Manaus, or "Mother of the Gods," is the capital of the Amazonas and the largest city in northern Brazil. It's hard to imagine a city located squarely within the boundaries of the Amazon Basin having multiple-lane roads and bars with outdoor stages, but such is the way of life in Manaus. Equally incongruous with its rainforest setting is Teatro Amazonas, the city's 115-year-old opera house that was built with roofing tiles from Alsace, furniture from Paris, steel walls shipped in from England, marble tiles and columns from Italy, and water for its drinking fountains airlifted north from Antarctica. (Just kidding about that last one. I hope.) If the opera house is too much of a cultural experience for those wondering how the heck there's an opera house in the Amazon, the Parque do Mindu might be just the perfect pre-jungle tour nature experience. The park covers 33 hectares near the city's center and is home to Manaus's own endemic species of tamarin - the sanguinus bicolor. Just downriver, the black water of the Rio Negro meets the white water of the Rio Solimoes and the two flow, magnetically parallel, for several kilometers before mixing.

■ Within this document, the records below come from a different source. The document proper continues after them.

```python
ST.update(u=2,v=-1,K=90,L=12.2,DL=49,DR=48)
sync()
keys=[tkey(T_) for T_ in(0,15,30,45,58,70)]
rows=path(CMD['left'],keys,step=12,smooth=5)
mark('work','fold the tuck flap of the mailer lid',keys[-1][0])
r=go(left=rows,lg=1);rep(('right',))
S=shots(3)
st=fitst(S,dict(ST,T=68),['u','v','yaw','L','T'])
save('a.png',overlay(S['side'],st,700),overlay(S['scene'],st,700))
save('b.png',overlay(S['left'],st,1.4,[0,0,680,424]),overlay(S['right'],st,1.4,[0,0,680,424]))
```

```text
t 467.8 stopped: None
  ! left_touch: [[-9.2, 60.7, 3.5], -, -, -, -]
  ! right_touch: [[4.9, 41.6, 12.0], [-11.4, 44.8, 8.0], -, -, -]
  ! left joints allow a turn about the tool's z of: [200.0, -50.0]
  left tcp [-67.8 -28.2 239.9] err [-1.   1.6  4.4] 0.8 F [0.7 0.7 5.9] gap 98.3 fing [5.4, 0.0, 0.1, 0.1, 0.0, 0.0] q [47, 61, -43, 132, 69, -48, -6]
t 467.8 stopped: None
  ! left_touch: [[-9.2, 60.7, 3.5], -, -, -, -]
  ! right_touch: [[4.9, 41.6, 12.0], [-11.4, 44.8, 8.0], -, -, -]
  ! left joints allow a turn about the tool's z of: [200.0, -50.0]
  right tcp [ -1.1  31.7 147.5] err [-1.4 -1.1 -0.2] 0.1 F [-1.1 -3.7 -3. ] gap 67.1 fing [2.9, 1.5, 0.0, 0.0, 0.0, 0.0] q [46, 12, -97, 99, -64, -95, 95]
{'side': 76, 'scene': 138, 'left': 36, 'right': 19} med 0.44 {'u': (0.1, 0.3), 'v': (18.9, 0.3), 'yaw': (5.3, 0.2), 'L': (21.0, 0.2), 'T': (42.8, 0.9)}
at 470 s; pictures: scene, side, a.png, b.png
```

Manaus rests at the mouth of the Rio Negro, one of many rivers that curls its way deep into the jungle fog and foliage. For many, the city exists as a glorified way station - its supply stores and cheap hotels essential stops for tourists awaiting their pontoon ride into the heaving soul of the Amazon.

And oh, the Amazon. Rivers so deep and murky there's no telling what lurks in their waters. Bullet ants the size of a child's thumb have a sting as powerful and debilitating as a gunshot. Though nonvenomous, 20-foot anacondas can make quick work of wringing the life out of a healthy, unsuspecting tourist on the worst day of his life. Contracting malaria is as easy as letting a mosquito land on your bicep. The native tribes are often hostile, swiftly answering the tourist problem with a deluge of razor-sharp arrows. At its worst, the jungle is something south of hospitable and somewhere south of hell.

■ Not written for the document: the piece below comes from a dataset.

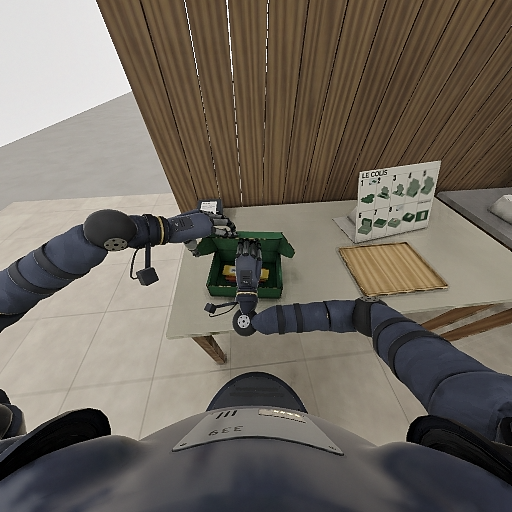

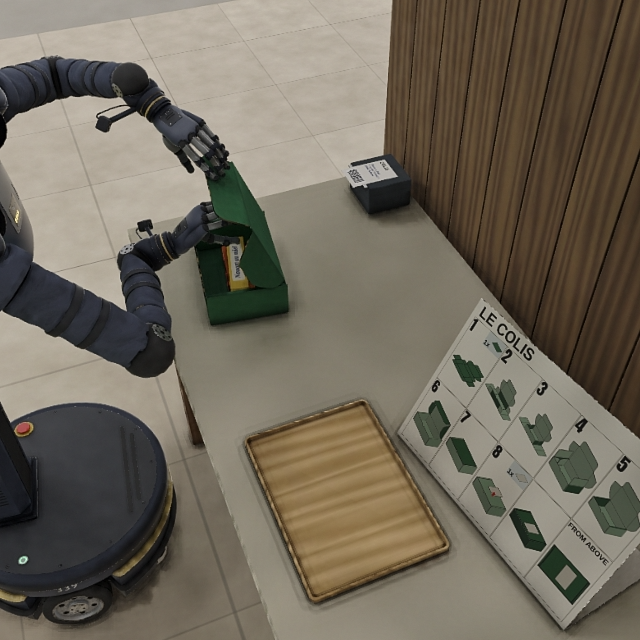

So what would possess a person to trek beneath its deadly green veil? Its size, for starters. The Amazon covers 1.7 billion acres (roughly the size of the contiguous United States) and dips into nine countries, containing more than half of the world's remaining rainforests. The Amazon River is discharges more water than any other river in the world and is bested in length, at 4,080 miles, by only the Nile. Tributaries traverse the basin like bloodlines, each feeding its own delicate and complex ecosystem. Here, in the flooded forests and savannas of the largest rainforest on the planet, indigenous tribes have created entire civilizations that are invisible to the rest of the world, protected by the green canopy of Kapok and Brazil nut trees.

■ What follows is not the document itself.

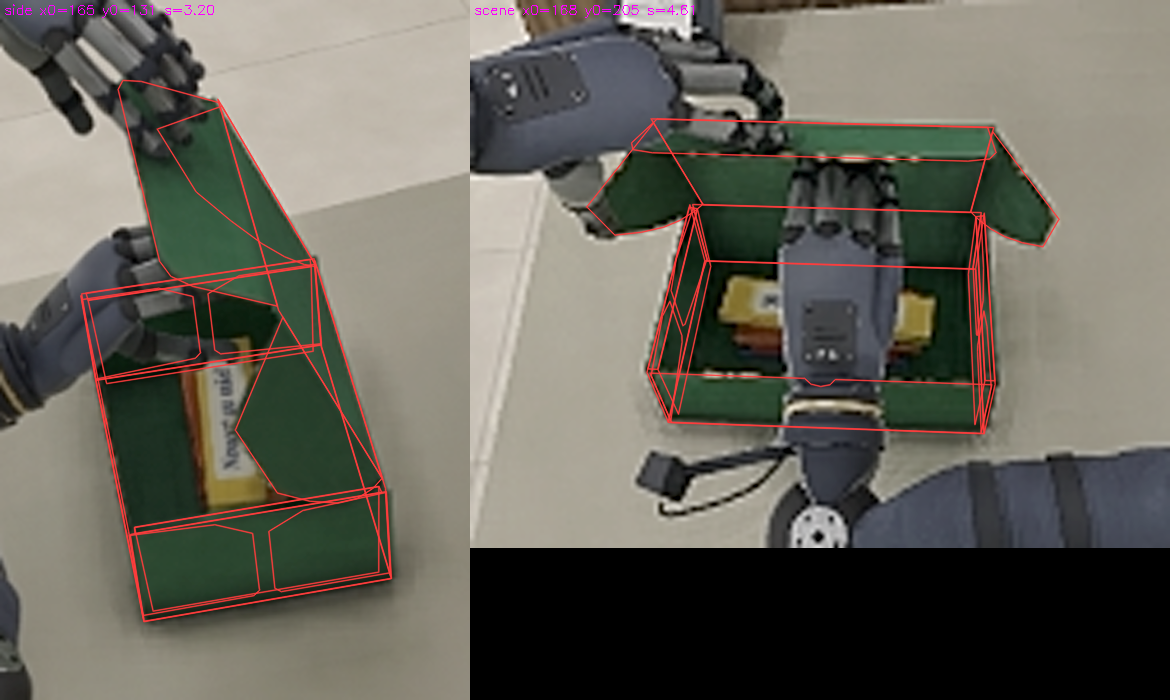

And just as a quick editorial note, allow me to suggest that you not set out on your own in a paddle boat down a river filled with piranhas and freshwater bull sharks. Marina Singh's mission may have been motivated by science and the death of her colleague, but unless you're equipped to handle a month-long stay with a remote Amazonian tribe whose women can give birth into their seventies, I'd urge you to book flights to, say, Jamaica instead.